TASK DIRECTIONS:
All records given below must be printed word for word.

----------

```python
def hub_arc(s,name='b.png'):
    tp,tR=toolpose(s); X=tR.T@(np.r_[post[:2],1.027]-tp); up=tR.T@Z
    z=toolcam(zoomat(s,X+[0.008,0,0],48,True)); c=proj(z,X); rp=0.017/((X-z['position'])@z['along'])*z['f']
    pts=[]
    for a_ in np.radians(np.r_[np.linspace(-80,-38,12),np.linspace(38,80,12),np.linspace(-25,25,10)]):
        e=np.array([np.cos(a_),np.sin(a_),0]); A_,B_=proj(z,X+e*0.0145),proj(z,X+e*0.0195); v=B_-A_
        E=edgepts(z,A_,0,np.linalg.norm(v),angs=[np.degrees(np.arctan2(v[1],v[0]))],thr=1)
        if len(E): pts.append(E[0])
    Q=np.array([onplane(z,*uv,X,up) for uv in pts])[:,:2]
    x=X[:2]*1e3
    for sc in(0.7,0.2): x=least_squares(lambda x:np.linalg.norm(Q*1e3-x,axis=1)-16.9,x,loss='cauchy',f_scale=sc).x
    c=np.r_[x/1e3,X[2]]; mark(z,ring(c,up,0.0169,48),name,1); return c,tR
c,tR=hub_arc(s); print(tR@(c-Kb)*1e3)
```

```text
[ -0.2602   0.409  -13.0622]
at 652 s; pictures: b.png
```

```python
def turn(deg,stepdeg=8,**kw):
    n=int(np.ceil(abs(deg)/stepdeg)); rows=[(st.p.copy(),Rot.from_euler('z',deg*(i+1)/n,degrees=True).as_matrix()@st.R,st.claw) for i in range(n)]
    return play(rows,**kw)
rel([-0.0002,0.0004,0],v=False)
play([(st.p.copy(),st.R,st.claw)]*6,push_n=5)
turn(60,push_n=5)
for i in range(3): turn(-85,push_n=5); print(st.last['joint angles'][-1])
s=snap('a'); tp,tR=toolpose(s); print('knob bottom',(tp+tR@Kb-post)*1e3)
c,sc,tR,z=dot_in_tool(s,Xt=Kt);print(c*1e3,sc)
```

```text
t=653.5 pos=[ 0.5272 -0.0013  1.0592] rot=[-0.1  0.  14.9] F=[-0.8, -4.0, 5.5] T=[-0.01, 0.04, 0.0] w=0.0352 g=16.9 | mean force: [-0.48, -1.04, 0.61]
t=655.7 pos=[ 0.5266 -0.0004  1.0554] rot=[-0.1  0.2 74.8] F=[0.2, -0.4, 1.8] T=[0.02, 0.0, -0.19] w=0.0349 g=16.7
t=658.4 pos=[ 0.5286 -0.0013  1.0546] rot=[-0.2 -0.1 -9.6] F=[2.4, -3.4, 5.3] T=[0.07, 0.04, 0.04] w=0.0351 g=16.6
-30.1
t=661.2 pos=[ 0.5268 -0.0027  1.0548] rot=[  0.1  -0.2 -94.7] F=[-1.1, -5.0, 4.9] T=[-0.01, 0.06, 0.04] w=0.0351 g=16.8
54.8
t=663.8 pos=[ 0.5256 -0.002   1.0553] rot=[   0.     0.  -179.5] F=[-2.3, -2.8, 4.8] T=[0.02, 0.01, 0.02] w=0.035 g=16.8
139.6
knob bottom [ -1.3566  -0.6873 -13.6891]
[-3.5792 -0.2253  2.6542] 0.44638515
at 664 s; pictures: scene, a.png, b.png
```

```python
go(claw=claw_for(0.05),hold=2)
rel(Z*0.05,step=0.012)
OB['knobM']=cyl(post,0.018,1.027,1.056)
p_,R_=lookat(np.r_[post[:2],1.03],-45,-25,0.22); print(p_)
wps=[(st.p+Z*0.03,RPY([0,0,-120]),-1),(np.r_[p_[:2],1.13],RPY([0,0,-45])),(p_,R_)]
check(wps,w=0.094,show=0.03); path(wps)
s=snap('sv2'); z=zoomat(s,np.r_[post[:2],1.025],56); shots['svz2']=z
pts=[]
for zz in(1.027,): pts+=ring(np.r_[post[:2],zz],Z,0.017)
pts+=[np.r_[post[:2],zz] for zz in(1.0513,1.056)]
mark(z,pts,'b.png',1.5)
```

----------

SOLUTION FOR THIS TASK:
```python
def hub_arc(s,name='b.png'):
    tp,tR=toolpose(s); X=tR.T@(np.r_[post[:2],1.027]-tp); up=tR.T@Z
    z=toolcam(zoomat(s,X+[0.008,0,0],48,True)); c=proj(z,X); rp=0.017/((X-z['position'])@z['along'])*z['f']
    pts=[]
    for a_ in np.radians(np.r_[np.linspace(-80,-38,12),np.linspace(38,80,12),np.linspace(-25,25,10)]):
        e=np.array([np.cos(a_),np.sin(a_),0]); A_,B_=proj(z,X+e*0.0145),proj(z,X+e*0.0195); v=B_-A_
        E=edgepts(z,A_,0,np.linalg.norm(v),angs=[np.degrees(np.arctan2(v[1],v[0]))],thr=1)
        if len(E): pts.append(E[0])
    Q=np.array([onplane(z,*uv,X,up) for uv in pts])[:,:2]
    x=X[:2]*1e3
    for sc in(0.7,0.2): x=least_squares(lambda x:np.linalg.norm(Q*1e3-x,axis=1)-16.9,x,loss='cauchy',f_scale=sc).x
    c=np.r_[x/1e3,X[2]]; mark(z,ring(c,up,0.0169,48),name,1); return c,tR
c,tR=hub_arc(s); print(tR@(c-Kb)*1e3)
```

```text
[ -0.2602   0.409  -13.0622]
at 652 s; pictures: b.png
```

```python
def turn(deg,stepdeg=8,**kw):
    n=int(np.ceil(abs(deg)/stepdeg)); rows=[(st.p.copy(),Rot.from_euler('z',deg*(i+1)/n,degrees=True).as_matrix()@st.R,st.claw) for i in range(n)]
    return play(rows,**kw)
rel([-0.0002,0.0004,0],v=False)
play([(st.p.copy(),st.R,st.claw)]*6,push_n=5)
turn(60,push_n=5)
for i in range(3): turn(-85,push_n=5); print(st.last['joint angles'][-1])
s=snap('a'); tp,tR=toolpose(s); print('knob bottom',(tp+tR@Kb-post)*1e3)
c,sc,tR,z=dot_in_tool(s,Xt=Kt);print(c*1e3,sc)
```

```text
t=653.5 pos=[ 0.5272 -0.0013  1.0592] rot=[-0.1  0.  14.9] F=[-0.8, -4.0, 5.5] T=[-0.01, 0.04, 0.0] w=0.0352 g=16.9 | mean force: [-0.48, -1.04, 0.61]
t=655.7 pos=[ 0.5266 -0.0004  1.0554] rot=[-0.1  0.2 74.8] F=[0.2, -0.4, 1.8] T=[0.02, 0.0, -0.19] w=0.0349 g=16.7
t=658.4 pos=[ 0.5286 -0.0013  1.0546] rot=[-0.2 -0.1 -9.6] F=[2.4, -3.4, 5.3] T=[0.07, 0.04, 0.04] w=0.0351 g=16.6
-30.1
t=661.2 pos=[ 0.5268 -0.0027  1.0548] rot=[  0.1  -0.2 -94.7] F=[-1.1, -5.0, 4.9] T=[-0.01, 0.06, 0.04] w=0.0351 g=16.8
54.8
t=663.8 pos=[ 0.5256 -0.002   1.0553] rot=[   0.     0.  -179.5] F=[-2.3, -2.8, 4.8] T=[0.02, 0.01, 0.02] w=0.035 g=16.8
139.6
knob bottom [ -1.3566  -0.6873 -13.6891]
[-3.5792 -0.2253  2.6542] 0.44638515
at 664 s; pictures: scene, a.png, b.png
```

```python
go(claw=claw_for(0.05),hold=2)
rel(Z*0.05,step=0.012)
OB['knobM']=cyl(post,0.018,1.027,1.056)
p_,R_=lookat(np.r_[post[:2],1.03],-45,-25,0.22); print(p_)
wps=[(st.p+Z*0.03,RPY([0,0,-120]),-1),(np.r_[p_[:2],1.13],RPY([0,0,-45])),(p_,R_)]
check(wps,w=0.094,show=0.03); path(wps)
s=snap('sv2'); z=zoomat(s,np.r_[post[:2],1.025],56); shots['svz2']=z
pts=[]
for zz in(1.027,): pts+=ring(np.r_[post[:2],zz],Z,0.017)
pts+=[np.r_[post[:2],zz] for zz in(1.0513,1.056)]
mark(z,pts,'b.png',1.5)
```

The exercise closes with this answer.